Posted on 04/02/2010 8:42:23 AM PDT by Cheesel
Easter turducken
Most traditional holidays are syncretised perversions of even older traditions, which then get secularized into excuses to eat a whole bunch. Christmas falls, not coincidentally, close to the winter solstice, and borrows heavily from earlier winter festivals, featuring lots of gingerbread, candy canes, traditional hams and large family feasts. Thanksgiving, being largely a continuation of post-harvest feasts in Europe, has always been about eating. We have, of course, taken this to ridiculous extremes with turducken, a Thanksgiving dish prepared by
cramming a boneless chicken into a boneless duck, which is stuffed into a boneless turkey. Three kinds of stuffing are layered between the three kinds of meat and the monstrosity is cooked for a very long time. The end result, when cut, is a fantastic food rainbow that must be eaten to be believed.

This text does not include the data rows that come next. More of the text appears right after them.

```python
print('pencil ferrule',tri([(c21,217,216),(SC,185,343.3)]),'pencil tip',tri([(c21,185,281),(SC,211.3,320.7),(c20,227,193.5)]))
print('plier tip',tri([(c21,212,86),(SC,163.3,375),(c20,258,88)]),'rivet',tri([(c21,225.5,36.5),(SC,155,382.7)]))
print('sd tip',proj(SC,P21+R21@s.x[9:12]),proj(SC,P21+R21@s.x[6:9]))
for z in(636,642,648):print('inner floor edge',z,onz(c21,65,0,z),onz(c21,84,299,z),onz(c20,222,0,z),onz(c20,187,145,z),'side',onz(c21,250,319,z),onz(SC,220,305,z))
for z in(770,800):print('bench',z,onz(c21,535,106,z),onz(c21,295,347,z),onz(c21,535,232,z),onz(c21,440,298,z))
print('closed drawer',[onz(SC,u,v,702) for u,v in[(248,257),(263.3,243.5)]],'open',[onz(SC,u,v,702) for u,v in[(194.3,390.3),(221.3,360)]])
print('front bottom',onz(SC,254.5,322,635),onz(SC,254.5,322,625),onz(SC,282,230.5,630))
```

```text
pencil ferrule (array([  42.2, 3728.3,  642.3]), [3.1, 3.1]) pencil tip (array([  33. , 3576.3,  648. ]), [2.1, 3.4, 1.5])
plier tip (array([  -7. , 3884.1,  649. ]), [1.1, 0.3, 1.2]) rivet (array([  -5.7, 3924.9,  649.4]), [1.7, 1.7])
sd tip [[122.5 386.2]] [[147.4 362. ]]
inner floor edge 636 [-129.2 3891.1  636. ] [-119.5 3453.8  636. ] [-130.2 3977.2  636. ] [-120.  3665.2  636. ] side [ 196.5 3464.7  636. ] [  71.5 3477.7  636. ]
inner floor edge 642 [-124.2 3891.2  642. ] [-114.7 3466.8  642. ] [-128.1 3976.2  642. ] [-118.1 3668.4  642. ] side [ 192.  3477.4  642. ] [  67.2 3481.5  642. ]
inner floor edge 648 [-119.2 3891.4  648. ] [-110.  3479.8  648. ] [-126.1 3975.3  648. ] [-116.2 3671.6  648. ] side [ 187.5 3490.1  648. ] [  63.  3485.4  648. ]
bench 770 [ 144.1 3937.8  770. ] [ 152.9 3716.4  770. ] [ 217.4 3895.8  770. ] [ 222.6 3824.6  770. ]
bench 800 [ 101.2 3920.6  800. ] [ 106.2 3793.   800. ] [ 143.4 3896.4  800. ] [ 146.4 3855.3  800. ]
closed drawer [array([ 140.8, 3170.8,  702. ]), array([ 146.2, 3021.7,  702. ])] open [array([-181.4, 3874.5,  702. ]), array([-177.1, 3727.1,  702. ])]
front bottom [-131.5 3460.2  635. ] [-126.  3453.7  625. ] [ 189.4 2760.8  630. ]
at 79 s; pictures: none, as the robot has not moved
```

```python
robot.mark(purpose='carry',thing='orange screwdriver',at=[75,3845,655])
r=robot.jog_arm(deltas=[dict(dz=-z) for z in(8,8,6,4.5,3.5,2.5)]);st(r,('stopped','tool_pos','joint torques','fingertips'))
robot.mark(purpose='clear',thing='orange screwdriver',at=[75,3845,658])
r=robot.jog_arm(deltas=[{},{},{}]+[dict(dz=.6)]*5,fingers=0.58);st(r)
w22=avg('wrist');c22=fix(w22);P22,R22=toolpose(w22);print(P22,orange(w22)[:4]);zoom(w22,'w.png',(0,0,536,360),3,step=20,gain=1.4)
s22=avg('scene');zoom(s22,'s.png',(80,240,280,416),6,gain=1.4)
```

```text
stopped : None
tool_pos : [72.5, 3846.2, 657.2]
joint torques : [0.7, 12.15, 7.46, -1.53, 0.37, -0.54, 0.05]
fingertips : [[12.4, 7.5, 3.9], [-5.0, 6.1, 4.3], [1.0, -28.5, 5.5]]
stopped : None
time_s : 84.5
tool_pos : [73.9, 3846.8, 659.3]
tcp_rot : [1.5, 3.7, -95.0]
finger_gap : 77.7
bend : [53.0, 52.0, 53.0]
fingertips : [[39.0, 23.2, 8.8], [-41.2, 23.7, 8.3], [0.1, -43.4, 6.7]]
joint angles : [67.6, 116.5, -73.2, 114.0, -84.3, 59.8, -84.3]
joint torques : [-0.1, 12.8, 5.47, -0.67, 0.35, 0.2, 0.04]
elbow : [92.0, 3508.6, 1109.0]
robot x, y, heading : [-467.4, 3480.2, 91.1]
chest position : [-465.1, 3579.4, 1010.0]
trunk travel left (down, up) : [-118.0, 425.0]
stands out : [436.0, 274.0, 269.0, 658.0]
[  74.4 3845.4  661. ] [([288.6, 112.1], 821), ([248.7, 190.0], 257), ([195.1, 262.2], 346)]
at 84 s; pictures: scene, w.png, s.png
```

Easter, which may or may not have been named after a pagan fertility goddess, falls conveniently close to the spring equinox, allowing the syncresis of rabbits, eggs and the rebirth of nature into a ritual about the slaughter and rebirth of God. Easter also now has been subverted into being about eating, though hasnt yet been taken to the extremes of Thanksgiving turducken.
Until now.
Sorry - I’ll not eat anything whose name begins with ‘turd...’
There is one big turd in the Whitehouse.
Damn. Beat me to it.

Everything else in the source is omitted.